Los que hacen la diferencia son los que crucificaron sus gigantes del carácter, sus razonamientos más íntimos que bloquean el fluir de Dios en sus vidas
Manuel amaba a Jesús, pero vivía encadenado.
El día que su pastor lo llamó a predicar, Manuel salió con fuego… pero se apagó al doblar la esquina.
¿Qué lo detuvo? No fue la gente, ni el diablo. Fue él mismo.
Sus inseguridades, sus sentimientos, su orgullo, la altivez al no querer verse vulnerable y las heridas del pasado que usaba como escudo.
Pasó años buscando culpables: “No predico porque me hirieron”, “no fui fiel porque no me valoran”. Mientras tanto, el tiempo corría y su propósito se empolvaba en el tiempo de la herida no sanada y el miedo a curarla.

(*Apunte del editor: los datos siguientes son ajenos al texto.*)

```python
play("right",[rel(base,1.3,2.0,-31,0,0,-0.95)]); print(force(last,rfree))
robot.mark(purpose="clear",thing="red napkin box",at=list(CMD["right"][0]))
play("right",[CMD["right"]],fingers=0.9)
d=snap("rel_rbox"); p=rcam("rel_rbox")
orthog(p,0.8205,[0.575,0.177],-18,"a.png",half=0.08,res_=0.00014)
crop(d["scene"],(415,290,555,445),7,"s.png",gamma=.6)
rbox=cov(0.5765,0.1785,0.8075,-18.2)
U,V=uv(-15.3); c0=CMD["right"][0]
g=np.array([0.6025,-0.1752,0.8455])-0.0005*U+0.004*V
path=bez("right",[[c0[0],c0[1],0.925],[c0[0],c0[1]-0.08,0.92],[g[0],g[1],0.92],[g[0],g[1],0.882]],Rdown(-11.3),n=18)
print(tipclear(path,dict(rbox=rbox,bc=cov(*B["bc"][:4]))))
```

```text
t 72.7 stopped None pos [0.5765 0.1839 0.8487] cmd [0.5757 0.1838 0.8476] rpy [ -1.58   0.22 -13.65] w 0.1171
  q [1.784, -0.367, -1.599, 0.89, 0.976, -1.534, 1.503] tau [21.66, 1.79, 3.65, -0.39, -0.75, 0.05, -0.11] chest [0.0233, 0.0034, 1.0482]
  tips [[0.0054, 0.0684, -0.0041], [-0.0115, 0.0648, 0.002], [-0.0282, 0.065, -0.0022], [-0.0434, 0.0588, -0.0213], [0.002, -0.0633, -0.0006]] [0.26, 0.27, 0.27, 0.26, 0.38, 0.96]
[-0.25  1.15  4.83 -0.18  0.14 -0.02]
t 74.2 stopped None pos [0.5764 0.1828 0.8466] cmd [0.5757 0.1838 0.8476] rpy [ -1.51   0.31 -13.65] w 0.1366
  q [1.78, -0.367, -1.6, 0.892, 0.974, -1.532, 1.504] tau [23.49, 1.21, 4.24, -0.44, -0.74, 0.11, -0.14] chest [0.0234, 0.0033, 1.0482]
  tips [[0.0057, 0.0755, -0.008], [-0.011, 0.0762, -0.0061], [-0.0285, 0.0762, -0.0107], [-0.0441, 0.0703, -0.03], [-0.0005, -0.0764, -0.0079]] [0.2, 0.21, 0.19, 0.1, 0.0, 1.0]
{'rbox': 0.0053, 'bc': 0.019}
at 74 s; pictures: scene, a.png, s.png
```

La diferencia entre un líder que se queda en el camino y uno que trasciende es esta:
El líder estancado: Teme desnudar sus debilidades, sus impresiones, no quiere que toquen esas áreas que lo estancan, esas áreas de dolor que lo marcaron.

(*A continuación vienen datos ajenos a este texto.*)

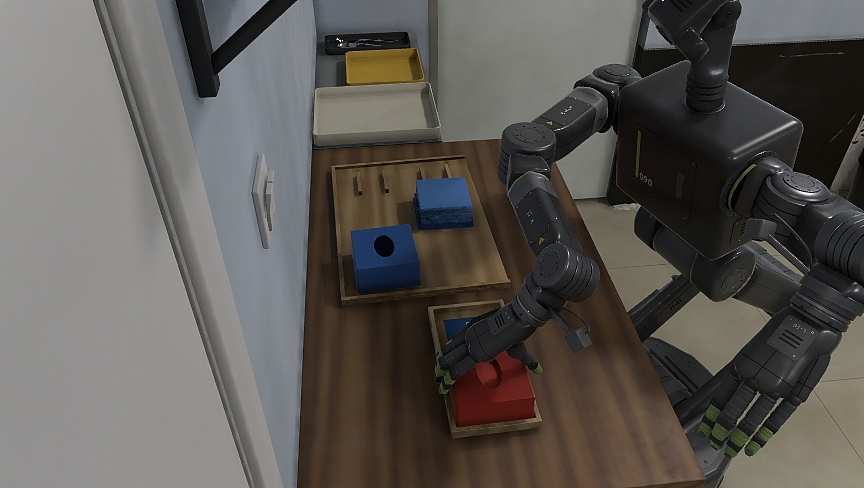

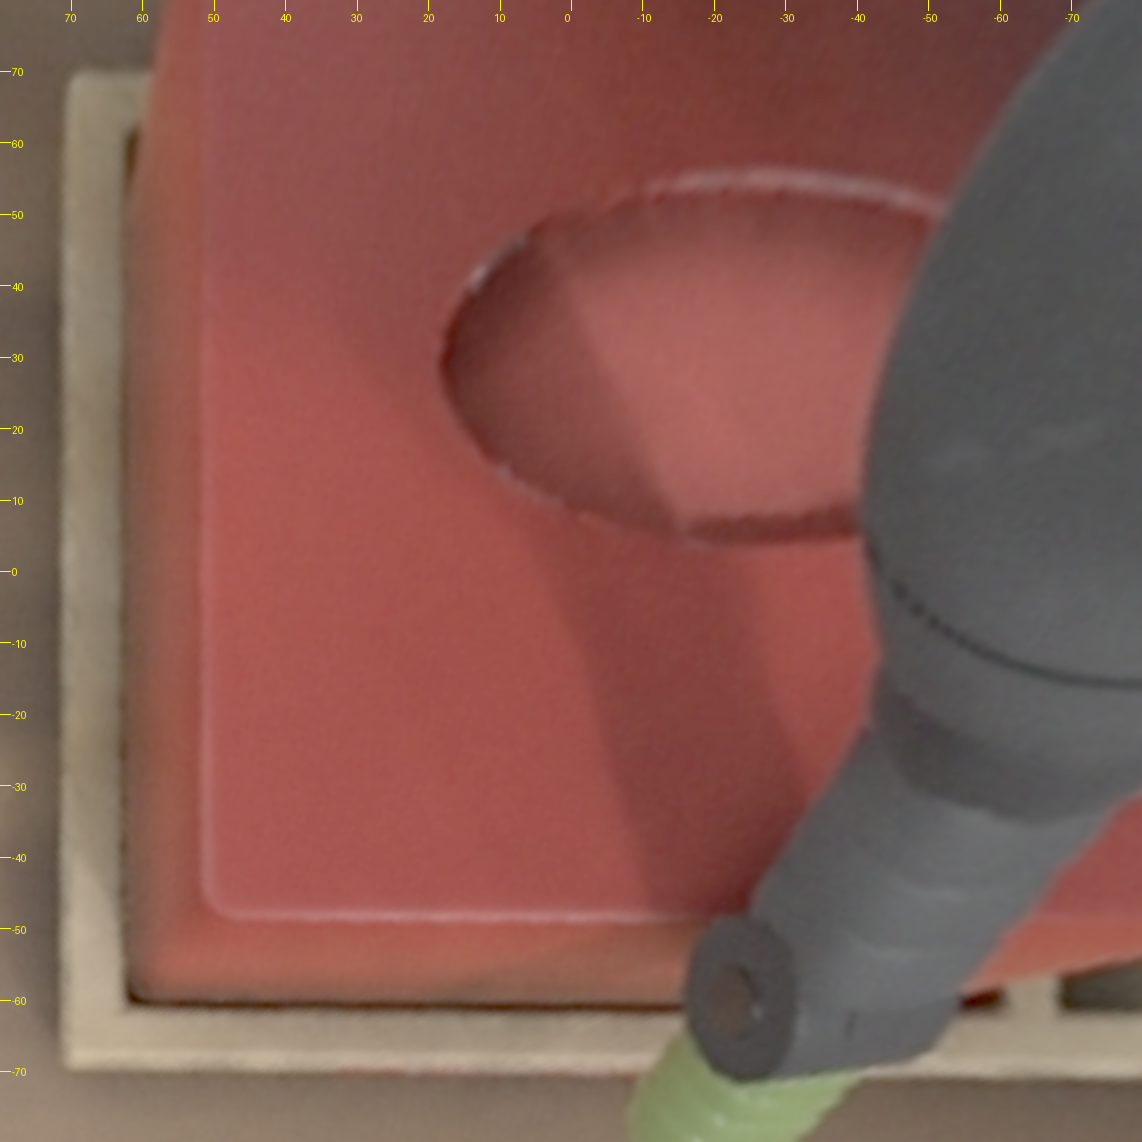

El líder de verdad: Aunque esté roto, permite que el amor de Jesús “autoflagele” su ego. Prefiere morir a su orgullo y a su sentimentalismo para que Cristo viva en él.
Si quieres que este sea el año de tu libertad, debes soltar la maleta del sentimentalismo ¡Es hora de rendirse!
Efesios 4:22-24: “En cuanto a la pasada manera de vivir, despojaos del viejo hombre, que está viciado conforme a los deseos engañosos, y renovaos en el espíritu de vuestra mente, y vestíos del nuevo hombre, creado según Dios en la justicia y santidad de la verdad”.
Aceptar la gracia de Dios es deshacer la desgracia del carácter humano lleno de brechas y heridas como excusas para no ser un verdadero líder que lleva su propósito muy a costa de un corazón roto.
2ª Corintios 12:9: “Y me ha dicho: Bástate mi gracia; porque mi poder se perfecciona en la debilidad. Por tanto, de buena gana me gloriaré más bien en mis debilidades, para que repose sobre mí el poder de Cristo”.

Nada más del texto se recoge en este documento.